Es ist aber keine Erweiterung des Pflegeheims geworden, sondern dahinter steckt ein im Kreis Vulkaneifel noch einmaliges Konzept, mit dem der stetig wachsende Nachfrage nach Seniorenwohnungen mit Pflege bei gleichzeitigem Wunsch nach möglichst individuellem und selbstbestimmtem Leben Rechnung getragen wird.

Unter dem Dach des neuen Hauses in Kelberg kommen gleich mehrere Partner zusammen. Konkret bedeutet das: Auf den beiden Etagen mit je 470 Quadratmetern Fläche eine Praxis für einen Allgemeinmediziner, eine Tagespflege (mit Fahrdienst) für 16 Gäste sowie eine Außenstelle der Caritas-Sozialstation Daun/Kelberg untergebracht. Und eine ambulante betreute Wohngruppe für zwölf Senioren als ein Angebot zwischen der häuslichen und vollstationären Pflege.
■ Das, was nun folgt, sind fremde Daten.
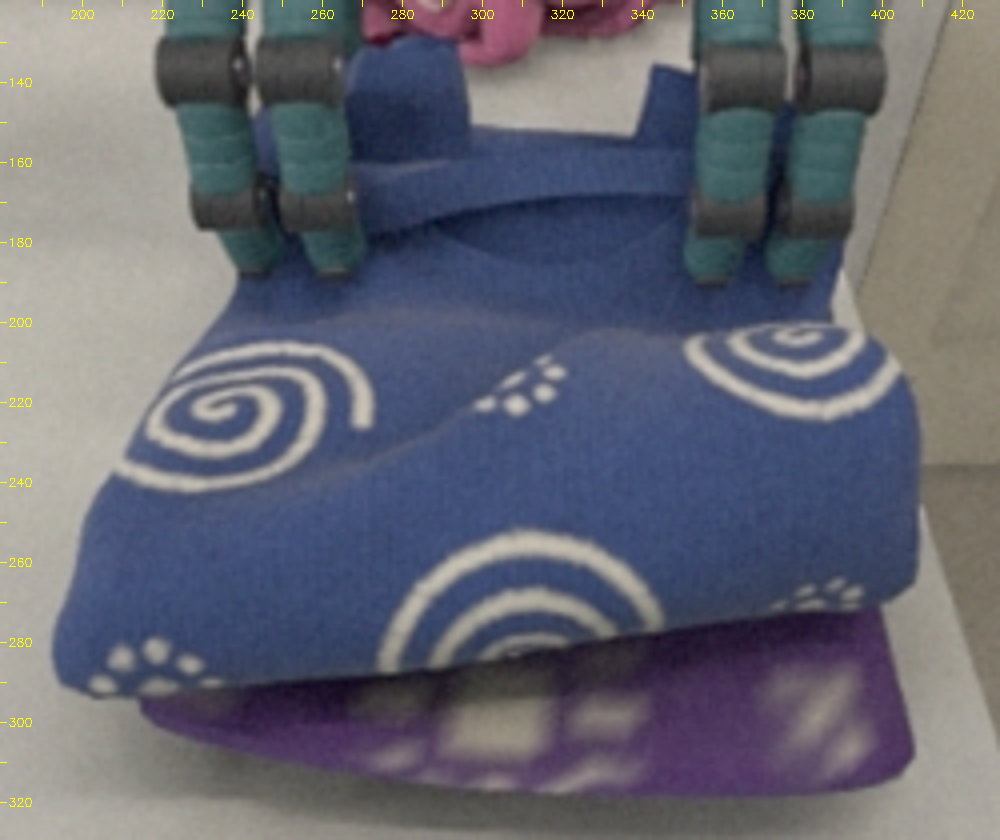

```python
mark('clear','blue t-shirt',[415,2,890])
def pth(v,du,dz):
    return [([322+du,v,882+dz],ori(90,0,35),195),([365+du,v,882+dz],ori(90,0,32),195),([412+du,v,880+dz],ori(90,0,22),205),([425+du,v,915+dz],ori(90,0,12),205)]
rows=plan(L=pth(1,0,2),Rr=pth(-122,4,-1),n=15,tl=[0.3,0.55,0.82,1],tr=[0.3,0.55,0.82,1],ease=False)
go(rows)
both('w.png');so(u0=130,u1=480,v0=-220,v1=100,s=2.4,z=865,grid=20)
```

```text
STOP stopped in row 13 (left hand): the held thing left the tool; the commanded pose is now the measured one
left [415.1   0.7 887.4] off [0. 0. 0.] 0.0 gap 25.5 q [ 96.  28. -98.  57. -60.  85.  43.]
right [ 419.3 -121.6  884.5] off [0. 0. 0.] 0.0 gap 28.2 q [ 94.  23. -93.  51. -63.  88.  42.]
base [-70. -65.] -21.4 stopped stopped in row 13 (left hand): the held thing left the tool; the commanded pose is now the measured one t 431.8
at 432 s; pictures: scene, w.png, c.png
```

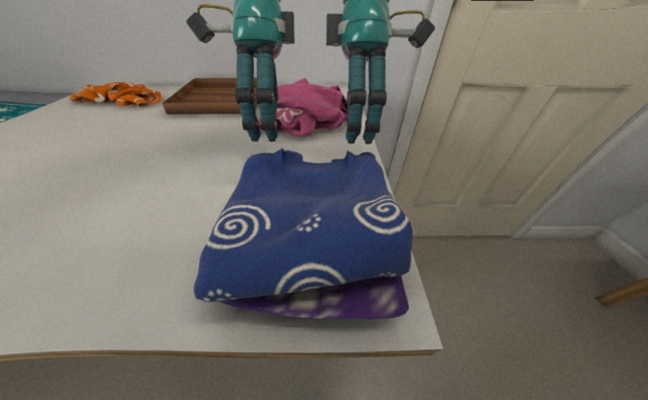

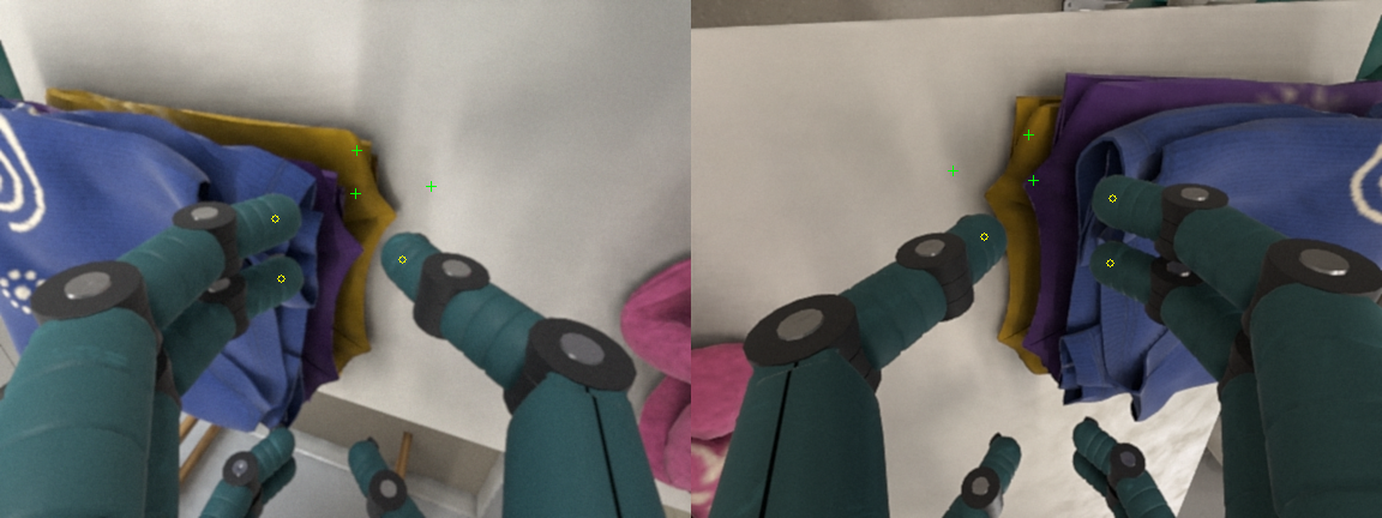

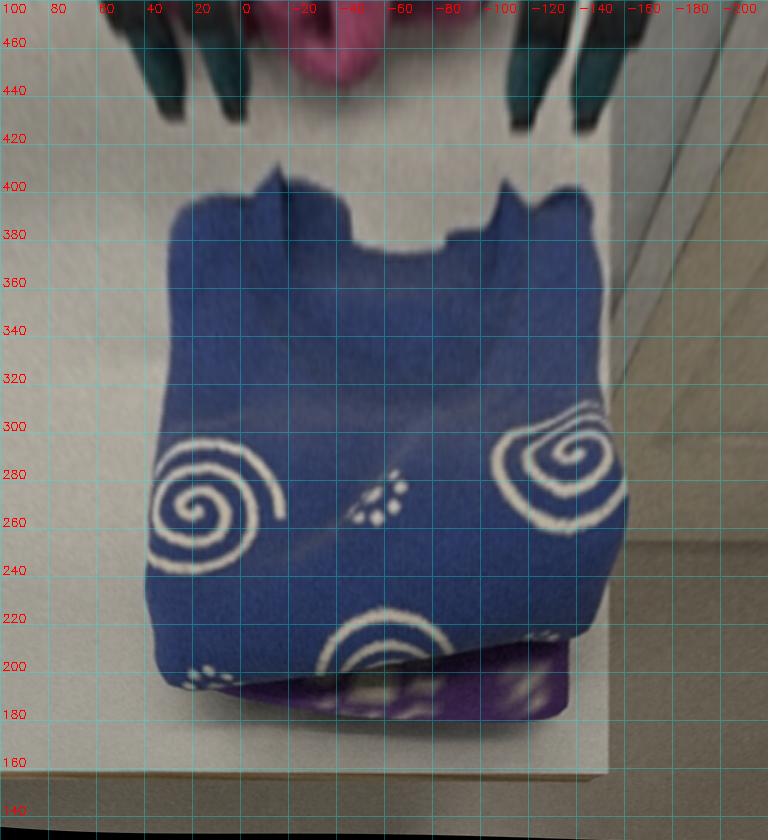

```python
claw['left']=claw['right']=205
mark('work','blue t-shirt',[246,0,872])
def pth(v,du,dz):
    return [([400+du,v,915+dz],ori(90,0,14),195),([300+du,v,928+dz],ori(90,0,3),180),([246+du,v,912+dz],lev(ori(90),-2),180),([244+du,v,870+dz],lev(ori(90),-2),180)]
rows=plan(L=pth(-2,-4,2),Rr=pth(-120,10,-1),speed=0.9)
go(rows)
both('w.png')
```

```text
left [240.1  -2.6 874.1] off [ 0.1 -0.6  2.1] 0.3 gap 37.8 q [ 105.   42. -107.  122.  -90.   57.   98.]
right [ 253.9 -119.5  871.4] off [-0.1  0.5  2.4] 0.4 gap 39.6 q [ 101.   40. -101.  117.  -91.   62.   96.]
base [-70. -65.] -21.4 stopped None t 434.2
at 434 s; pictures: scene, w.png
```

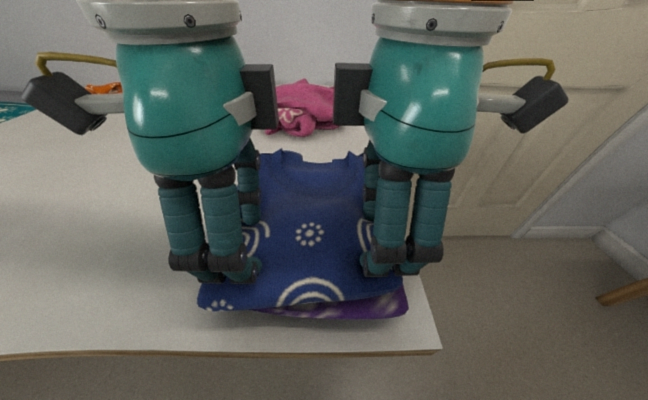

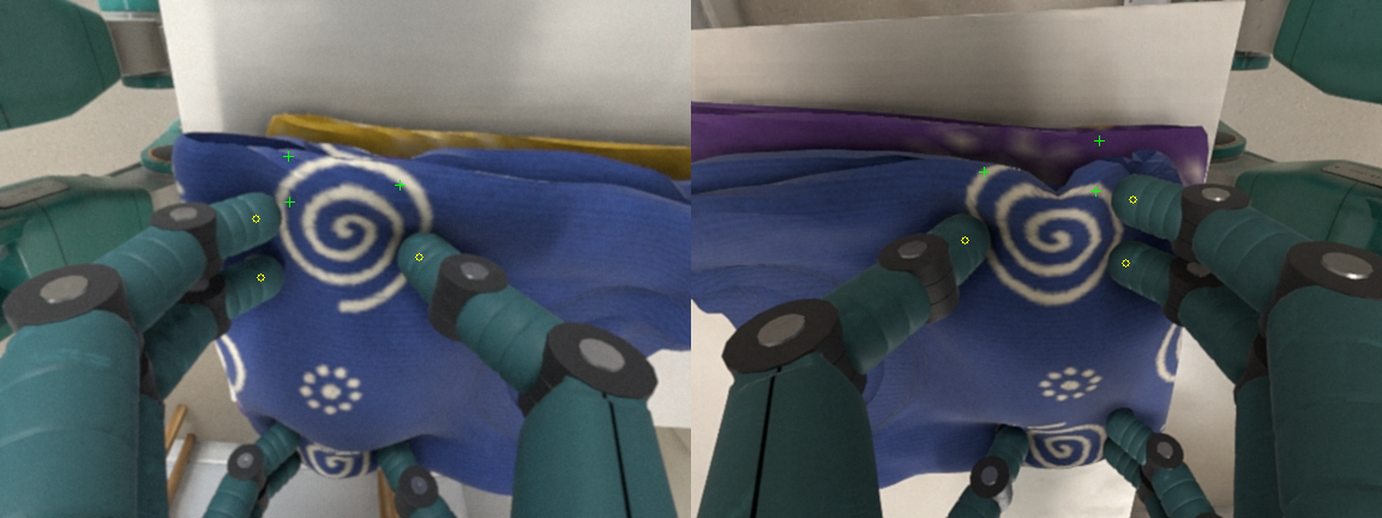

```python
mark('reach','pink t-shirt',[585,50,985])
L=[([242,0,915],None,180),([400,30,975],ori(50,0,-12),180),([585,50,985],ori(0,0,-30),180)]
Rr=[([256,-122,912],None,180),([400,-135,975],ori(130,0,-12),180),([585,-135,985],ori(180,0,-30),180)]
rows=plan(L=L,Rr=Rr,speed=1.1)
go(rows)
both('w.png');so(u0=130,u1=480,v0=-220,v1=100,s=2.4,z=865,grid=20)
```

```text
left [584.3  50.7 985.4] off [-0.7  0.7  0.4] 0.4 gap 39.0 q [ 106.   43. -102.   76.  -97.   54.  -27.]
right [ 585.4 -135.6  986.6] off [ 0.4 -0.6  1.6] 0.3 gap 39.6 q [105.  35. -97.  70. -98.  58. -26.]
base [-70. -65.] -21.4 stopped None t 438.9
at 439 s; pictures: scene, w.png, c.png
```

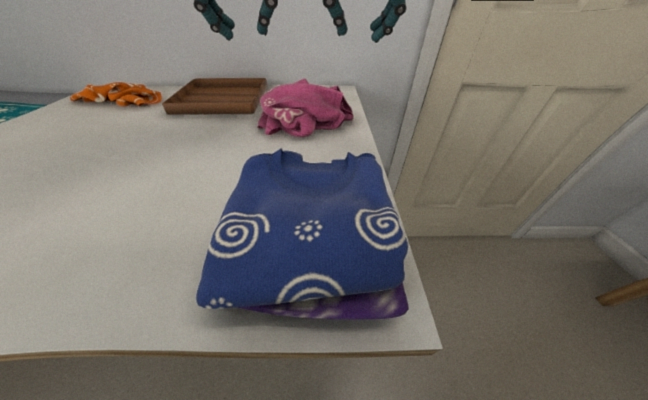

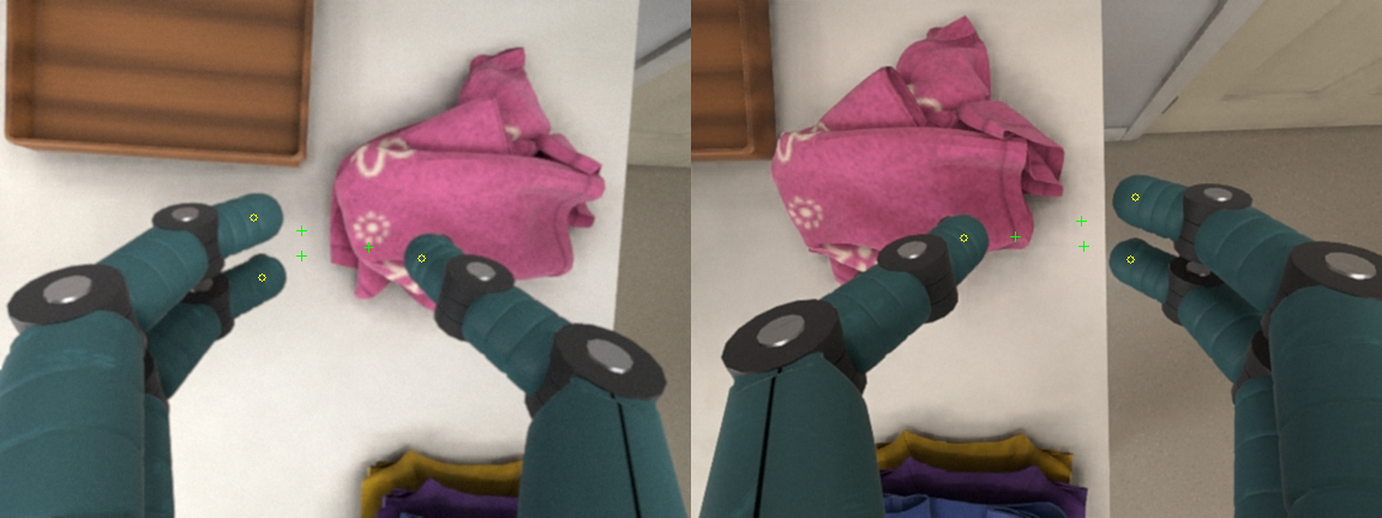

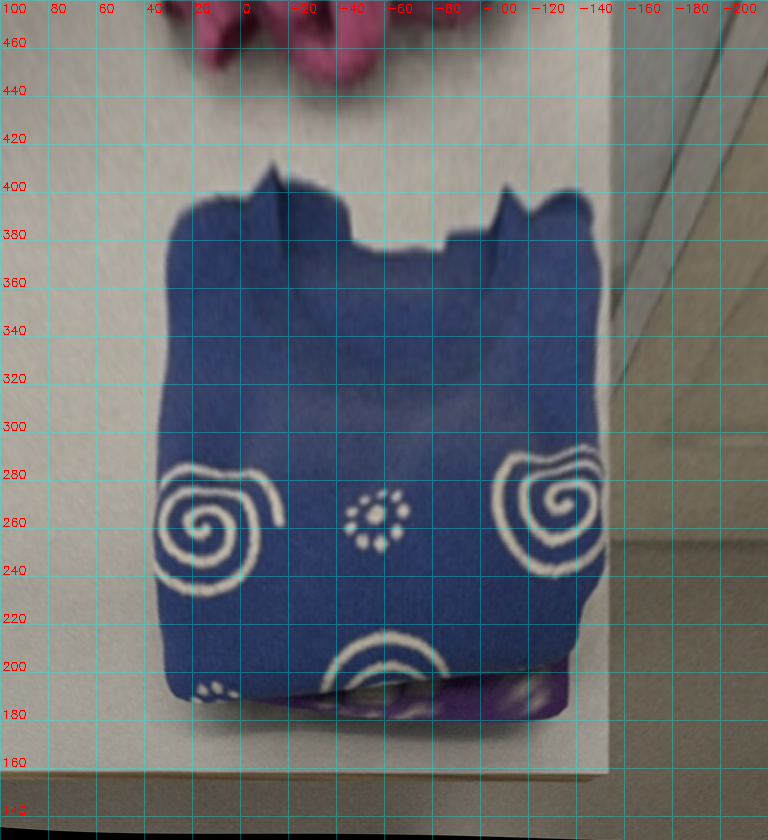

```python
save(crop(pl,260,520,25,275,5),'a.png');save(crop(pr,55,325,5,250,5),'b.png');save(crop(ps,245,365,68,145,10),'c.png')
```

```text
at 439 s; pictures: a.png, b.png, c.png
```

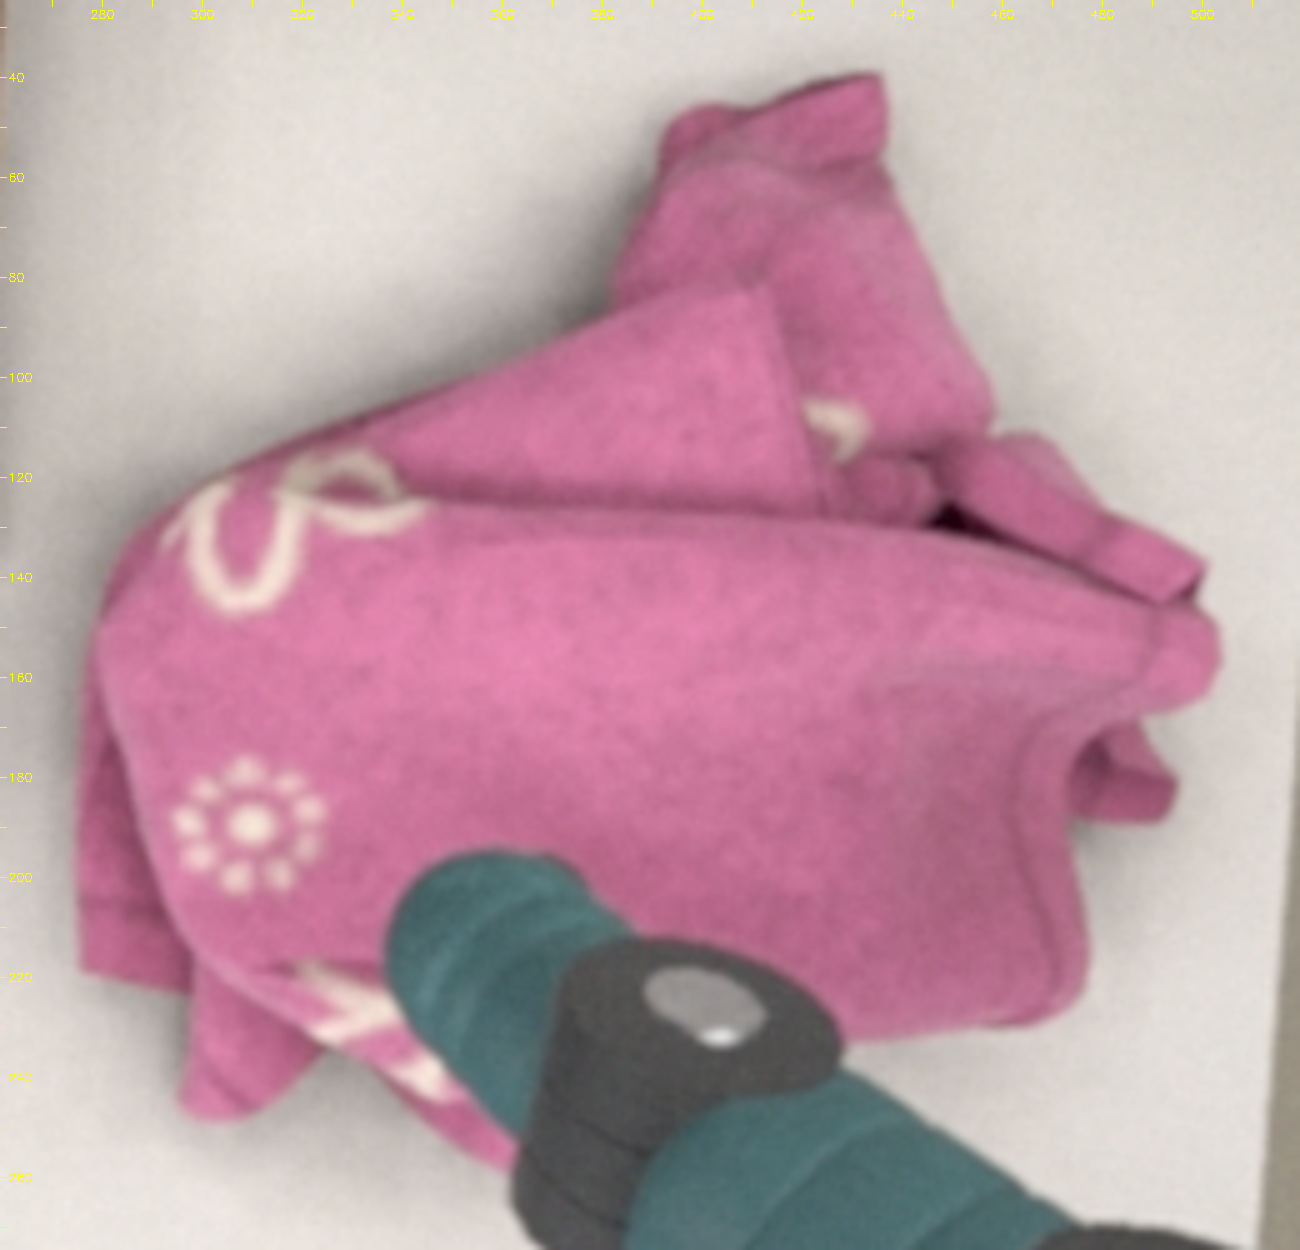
Weiterer positiver Effekt der Millioninvestition: In der Tagespflege und der Wohngemeinschaft sind 20 neue Arbeitsplätze entstanden.

Eine neue Adresse bekommt demnächst auch Dr. Wolfgang Seubert. Seit 1991 ist der Mediziner in Kelberg tätig. Bis Herbst noch in der Schulstraße, dann zieht er mit seiner Praxis in den Neubau auf dem Fronfeld. Der 57-Jährige freut sich auf die "zeitgemäßen neuen Räume". Mehr Komfort für ihn, sein Praxisteam und die Patienten verspricht er sich vom Umzug. Er denkt aber schon voraus: Mit einer modernen Praxis sieht er bessere Chancen, einen Nachfolger oder Nachfolgerin zu finden.Extra: Gesellschaft der Katharinenschwestern

Die Gesellschaft der Katharinenschwestern mbH mit Sitz in Münster ist nicht nur Trägerin des Regina-Protmann-Stifts in Kelberg, sondern auch des Seniorenhauses Regina Protmann, der Pflegeschulen und des Medizinischen Versorgungszentrums in Daun. Zur GmbH gehört auch das dortige Maria-Hilf-Krankenhaus. Dieses wird zurzeit für zwölf Millionen Euro erweitert und ist mit mehr als 600 Beschäftigten einer der großen Arbeitgeber im Landkreis Vulkaneifel.